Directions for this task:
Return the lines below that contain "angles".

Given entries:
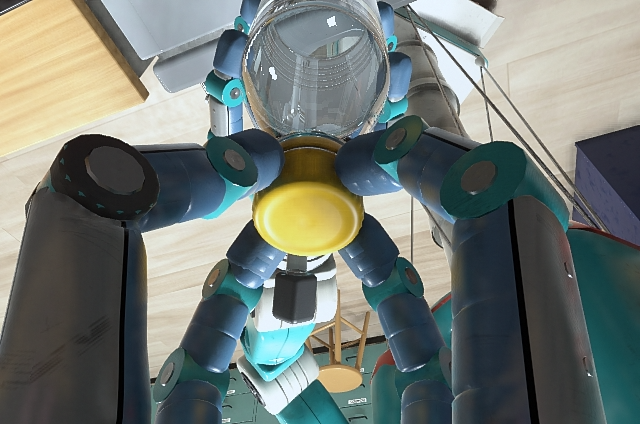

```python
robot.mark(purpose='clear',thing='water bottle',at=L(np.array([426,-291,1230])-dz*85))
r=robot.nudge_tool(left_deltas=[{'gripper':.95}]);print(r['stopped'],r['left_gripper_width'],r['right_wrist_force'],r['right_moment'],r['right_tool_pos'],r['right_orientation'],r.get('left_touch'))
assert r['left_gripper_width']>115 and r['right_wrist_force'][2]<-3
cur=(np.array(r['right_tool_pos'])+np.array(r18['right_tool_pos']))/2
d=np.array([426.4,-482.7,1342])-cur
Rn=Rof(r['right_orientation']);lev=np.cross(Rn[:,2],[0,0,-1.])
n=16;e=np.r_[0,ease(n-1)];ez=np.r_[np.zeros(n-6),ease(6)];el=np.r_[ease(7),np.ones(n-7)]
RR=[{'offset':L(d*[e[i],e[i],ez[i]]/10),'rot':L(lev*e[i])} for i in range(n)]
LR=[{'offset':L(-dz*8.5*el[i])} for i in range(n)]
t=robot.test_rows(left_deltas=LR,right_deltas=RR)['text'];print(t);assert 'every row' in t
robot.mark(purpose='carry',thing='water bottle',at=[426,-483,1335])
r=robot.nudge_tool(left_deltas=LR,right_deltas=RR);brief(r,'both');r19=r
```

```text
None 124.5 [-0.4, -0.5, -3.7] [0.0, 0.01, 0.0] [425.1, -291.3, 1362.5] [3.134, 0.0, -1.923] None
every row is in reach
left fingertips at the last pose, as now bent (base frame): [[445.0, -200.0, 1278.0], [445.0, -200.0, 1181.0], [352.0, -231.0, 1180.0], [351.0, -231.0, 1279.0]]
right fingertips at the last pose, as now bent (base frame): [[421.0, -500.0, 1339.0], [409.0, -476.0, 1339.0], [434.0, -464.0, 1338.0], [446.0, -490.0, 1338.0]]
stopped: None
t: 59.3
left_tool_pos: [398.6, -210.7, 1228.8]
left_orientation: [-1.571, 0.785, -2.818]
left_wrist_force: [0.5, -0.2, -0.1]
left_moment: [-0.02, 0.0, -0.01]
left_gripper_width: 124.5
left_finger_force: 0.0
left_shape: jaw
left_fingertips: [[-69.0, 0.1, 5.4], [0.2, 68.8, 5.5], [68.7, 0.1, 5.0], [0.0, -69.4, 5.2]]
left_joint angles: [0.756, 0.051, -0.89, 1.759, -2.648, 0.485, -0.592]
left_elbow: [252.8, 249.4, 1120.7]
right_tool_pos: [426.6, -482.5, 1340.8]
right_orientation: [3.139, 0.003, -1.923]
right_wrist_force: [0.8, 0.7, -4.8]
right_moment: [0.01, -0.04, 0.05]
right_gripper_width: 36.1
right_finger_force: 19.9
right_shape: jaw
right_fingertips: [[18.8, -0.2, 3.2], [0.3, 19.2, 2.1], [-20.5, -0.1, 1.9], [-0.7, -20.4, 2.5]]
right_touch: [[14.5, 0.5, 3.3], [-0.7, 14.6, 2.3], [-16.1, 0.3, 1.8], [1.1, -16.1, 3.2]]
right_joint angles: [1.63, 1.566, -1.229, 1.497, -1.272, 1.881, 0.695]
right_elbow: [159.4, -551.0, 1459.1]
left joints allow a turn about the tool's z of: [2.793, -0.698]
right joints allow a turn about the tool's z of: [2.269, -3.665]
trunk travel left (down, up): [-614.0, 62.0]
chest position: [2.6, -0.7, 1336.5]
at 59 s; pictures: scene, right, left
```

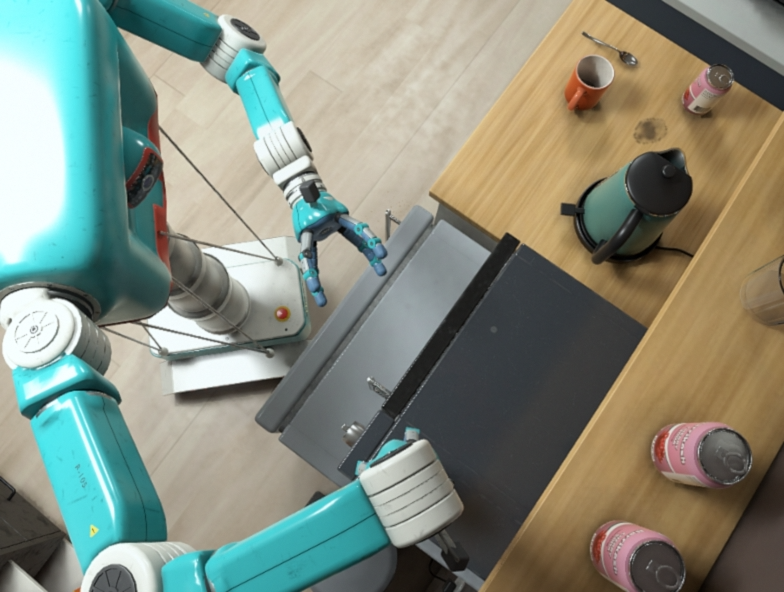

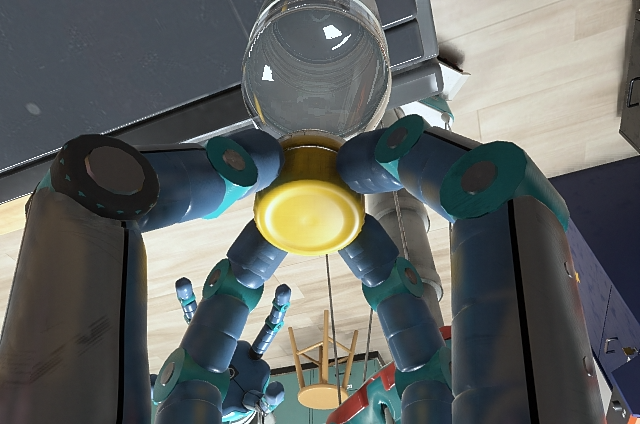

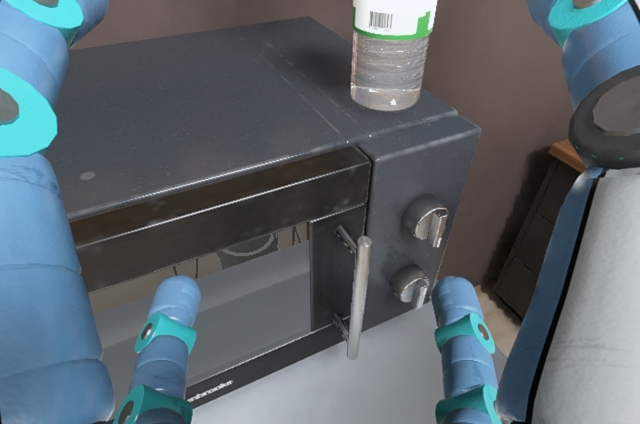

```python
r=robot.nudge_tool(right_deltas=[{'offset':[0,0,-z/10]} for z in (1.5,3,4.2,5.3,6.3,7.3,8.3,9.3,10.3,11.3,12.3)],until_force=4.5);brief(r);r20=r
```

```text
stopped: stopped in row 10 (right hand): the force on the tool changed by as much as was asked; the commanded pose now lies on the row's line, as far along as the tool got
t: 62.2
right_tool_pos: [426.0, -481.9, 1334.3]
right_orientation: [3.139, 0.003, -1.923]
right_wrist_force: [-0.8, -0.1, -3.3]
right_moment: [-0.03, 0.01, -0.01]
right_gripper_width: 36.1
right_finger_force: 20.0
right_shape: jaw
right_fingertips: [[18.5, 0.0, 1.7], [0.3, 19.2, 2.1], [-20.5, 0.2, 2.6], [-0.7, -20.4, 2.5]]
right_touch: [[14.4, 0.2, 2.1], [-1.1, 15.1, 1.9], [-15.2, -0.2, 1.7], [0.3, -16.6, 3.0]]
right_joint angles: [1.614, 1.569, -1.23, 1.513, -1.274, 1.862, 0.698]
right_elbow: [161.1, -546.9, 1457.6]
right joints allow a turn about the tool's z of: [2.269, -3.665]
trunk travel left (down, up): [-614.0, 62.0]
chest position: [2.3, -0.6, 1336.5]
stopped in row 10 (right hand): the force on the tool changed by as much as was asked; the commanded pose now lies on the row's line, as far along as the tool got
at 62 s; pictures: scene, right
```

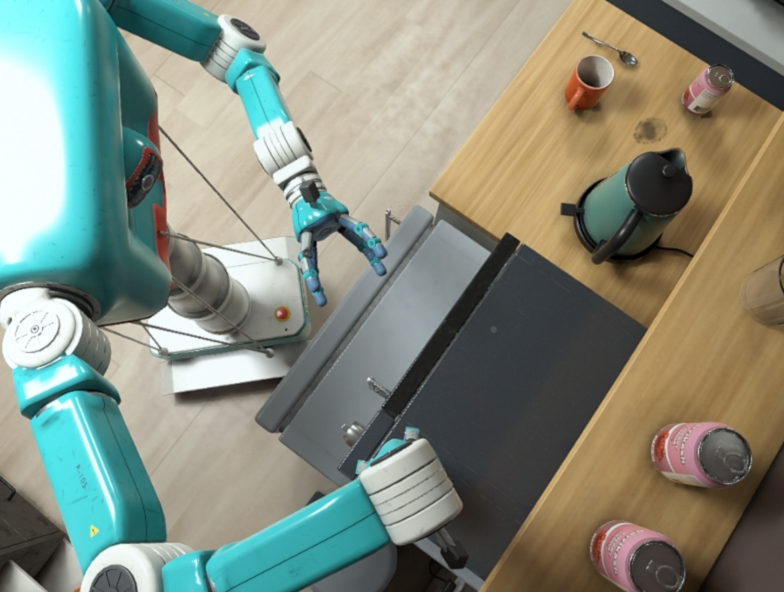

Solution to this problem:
left_joint angles: [0.756, 0.051, -0.89, 1.759, -2.648, 0.485, -0.592]
right_joint angles: [1.63, 1.566, -1.229, 1.497, -1.272, 1.881, 0.695]
right_joint angles: [1.614, 1.569, -1.23, 1.513, -1.274, 1.862, 0.698]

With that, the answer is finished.